Check it out, and celebrate my 269th Lj update. 69! eh? EH? You know what I'm talkin' about. There have been some highs and lows, some entries were so long they entertained for hours some entries were so good they made you cry. But of course some were so short or awful they made you consider giving the whole thing up.....CHECK OUT THE INNUENDO IN THAT SENTENCE ! OH! Gregg Clark eat your heart out there's a new filthy pervert about, coming soon to a face near you.
Hey hang on...rewind *in style of badly performed infotainment group*. This isn't GemLil *points thumb behind them* She wasn't down with the kids in the hiz-house, she didn't make "on you face" jokes. Bring back the old Gemlil with her mildly entertaining, dreary, naive humour, harking back to a unrealistic ideology of the 19th Century, portrayed innocuously through the great British entertainment system. Romantically depicting the simple joys and non maleficence of the folk born of an era rife with corruption and feted streets. I hear you cry! But nay, I say to you, the "ball" gag can be delivered with little to no effort or wit; but provide laughs on an equal or greater scale than those regarding any other subject, not to do with procreation.
It's simple economics Low Input - High Output. What has happened to the High Input-High Output joke? The joke that required real mental tenacity? It has gone the way of old Yeller. I put to you the case of Graham Norton. A man who generates quite a bit of laughter from his fans but has the mental capacity of a Geordie and the wit of a bog brush. He is able to maintain a successful comedy career through the 'LOW INPUT - HIGH OUTPUT' format of what is technically reffered to as "The Knob Joke". This can also be extended to Julian Clairy.

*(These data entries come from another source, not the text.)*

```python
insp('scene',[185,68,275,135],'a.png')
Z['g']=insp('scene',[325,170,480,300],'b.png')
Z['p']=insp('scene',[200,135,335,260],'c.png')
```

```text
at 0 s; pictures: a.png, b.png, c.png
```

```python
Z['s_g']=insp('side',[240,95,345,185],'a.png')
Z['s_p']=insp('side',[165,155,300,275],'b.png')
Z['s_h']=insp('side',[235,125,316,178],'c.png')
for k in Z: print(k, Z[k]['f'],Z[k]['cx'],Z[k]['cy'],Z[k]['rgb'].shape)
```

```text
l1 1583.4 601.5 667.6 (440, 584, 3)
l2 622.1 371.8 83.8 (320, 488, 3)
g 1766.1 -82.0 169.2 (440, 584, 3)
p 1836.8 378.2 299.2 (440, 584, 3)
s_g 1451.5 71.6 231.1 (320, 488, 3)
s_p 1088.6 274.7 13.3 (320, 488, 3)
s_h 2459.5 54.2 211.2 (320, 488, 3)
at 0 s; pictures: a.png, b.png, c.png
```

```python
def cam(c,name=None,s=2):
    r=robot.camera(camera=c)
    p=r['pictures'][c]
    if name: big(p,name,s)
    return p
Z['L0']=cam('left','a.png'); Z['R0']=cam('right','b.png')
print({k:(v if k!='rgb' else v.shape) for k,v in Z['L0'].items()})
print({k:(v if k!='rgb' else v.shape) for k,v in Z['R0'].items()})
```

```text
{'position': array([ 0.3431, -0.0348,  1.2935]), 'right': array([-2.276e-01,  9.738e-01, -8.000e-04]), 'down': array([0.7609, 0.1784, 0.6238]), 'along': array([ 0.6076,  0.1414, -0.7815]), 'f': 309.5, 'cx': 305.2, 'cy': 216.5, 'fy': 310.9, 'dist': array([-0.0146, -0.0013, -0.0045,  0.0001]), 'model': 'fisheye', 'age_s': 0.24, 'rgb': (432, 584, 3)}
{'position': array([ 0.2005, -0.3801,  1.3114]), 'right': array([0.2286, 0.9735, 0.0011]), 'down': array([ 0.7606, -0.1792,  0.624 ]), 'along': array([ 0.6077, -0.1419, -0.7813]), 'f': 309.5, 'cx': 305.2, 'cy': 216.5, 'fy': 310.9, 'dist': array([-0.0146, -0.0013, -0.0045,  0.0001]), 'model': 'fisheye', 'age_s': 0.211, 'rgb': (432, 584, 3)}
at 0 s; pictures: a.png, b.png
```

Bought about orginally by the 'Carry-On' movies, reinforced by Married with Children and finally cemented into the permanent comedy scene with 'Two Pints of Lager'. The latter two to me are funny. YES THEY ARE FUNNY, YES THEY MAKE YOU FEEL YOUNG and in touch with the sexuality we were so kindly given in the 1960's. But I ask you this? CAN YOU STAND A FUTURE OF ONLY KNOB JOKES? Can you stand a future of constant reminders of things looking phallic. I see a bleak future of bananas flanked either side by an apple. I forsee men walking around with tea cakes with cherries over their chests I forsee a sea of Bowling screens reading ASS or W.A.N.K..I know I've contributed AND GOD DAMN IT, I CANT TAKE BACK WHAT I'VE DONE!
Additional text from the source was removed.